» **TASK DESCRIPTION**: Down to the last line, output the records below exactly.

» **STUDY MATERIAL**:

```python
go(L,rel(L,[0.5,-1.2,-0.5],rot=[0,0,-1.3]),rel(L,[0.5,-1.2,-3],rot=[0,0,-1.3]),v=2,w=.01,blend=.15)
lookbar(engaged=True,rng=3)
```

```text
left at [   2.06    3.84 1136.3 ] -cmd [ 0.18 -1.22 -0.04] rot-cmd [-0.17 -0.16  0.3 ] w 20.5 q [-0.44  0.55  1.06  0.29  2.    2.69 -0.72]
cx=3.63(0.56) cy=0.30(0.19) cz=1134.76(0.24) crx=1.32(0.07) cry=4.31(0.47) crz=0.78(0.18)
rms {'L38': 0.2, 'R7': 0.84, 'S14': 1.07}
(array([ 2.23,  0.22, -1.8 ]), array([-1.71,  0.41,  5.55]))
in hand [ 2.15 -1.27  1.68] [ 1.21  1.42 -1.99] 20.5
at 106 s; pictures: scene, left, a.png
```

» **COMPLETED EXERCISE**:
```python
go(L,rel(L,[0.5,-1.2,-0.5],rot=[0,0,-1.3]),rel(L,[0.5,-1.2,-3],rot=[0,0,-1.3]),v=2,w=.01,blend=.15)
lookbar(engaged=True,rng=3)
```

```text
left at [   2.06    3.84 1136.3 ] -cmd [ 0.18 -1.22 -0.04] rot-cmd [-0.17 -0.16  0.3 ] w 20.5 q [-0.44  0.55  1.06  0.29  2.    2.69 -0.72]
cx=3.63(0.56) cy=0.30(0.19) cz=1134.76(0.24) crx=1.32(0.07) cry=4.31(0.47) crz=0.78(0.18)
rms {'L38': 0.2, 'R7': 0.84, 'S14': 1.07}
(array([ 2.23,  0.22, -1.8 ]), array([-1.71,  0.41,  5.55]))
in hand [ 2.15 -1.27  1.68] [ 1.21  1.42 -1.99] 20.5
at 106 s; pictures: scene, left, a.png
```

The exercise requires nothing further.